Tag Archives: Employees

Hospitality Industry Employee Theft Risks: Delaware Hotel Sales Manager Arrested For "Creating Fictitious Hotel Rewards Program Accounts" And Purchasing Goods Later Resold For Cash

“…McNeill worked at the Renaissance Hotel, part of the Marriott chain, in Tinicum Township as a sales manager until Nov. 24, according to court papers. According to court documents, McNeill allegedly created six fictitious accounts in Marriott’s rewards program and logged points into the system. Purchases using those accounts were made between October and December of last year…”

A former Delaware County hotel employee has been arrested after she allegedly used more than $103,000 worth of fraudulent “hotel points” to buy items on Skymall, the online shopping catalog.

Tia L. McNeill, 34, formerly of King of Prussia, was taken into custody on Tuesday at a Sheraton Hotel in Towson, Md., where she now works.
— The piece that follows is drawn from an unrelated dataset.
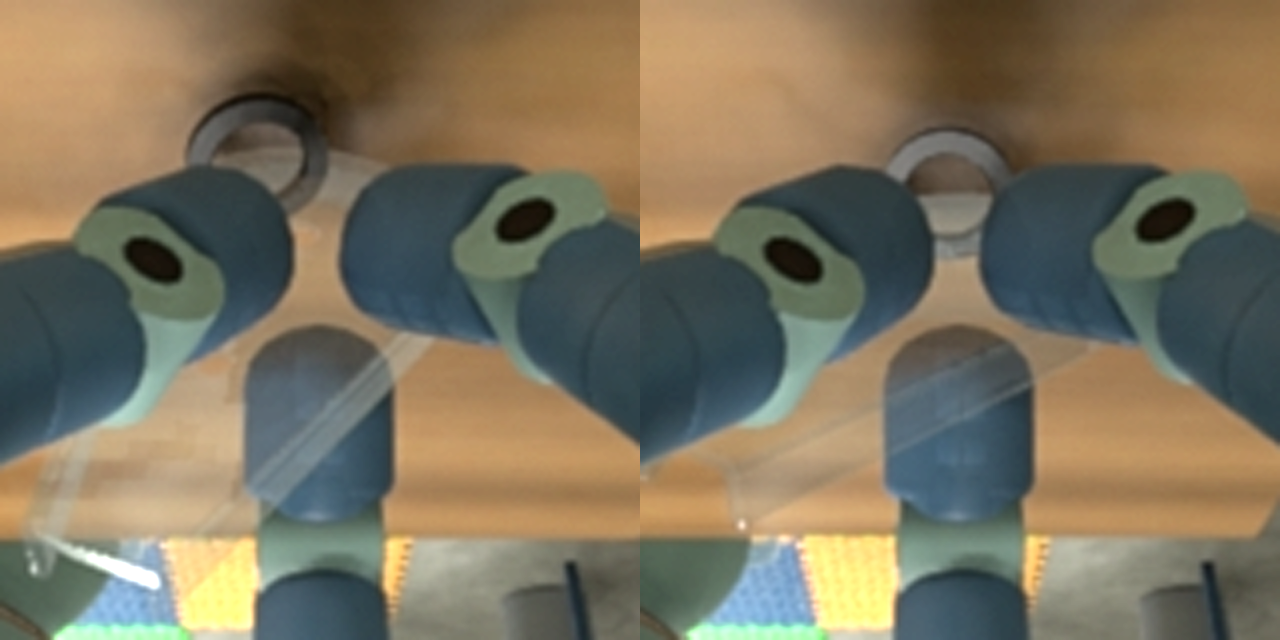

She has been charged with theft, criminal conspiracy, receiving stolen property, and related offenses, according to the District Attorney’s Office.

Also arrested was Christopher Jordan Jr., assistant director of basketball operations at Georgia State University in Atlanta. Jordan told police he would use accounts created by McNeill to order merchandise and then resell the items for cash. He would then send half the proceeds to McNeill.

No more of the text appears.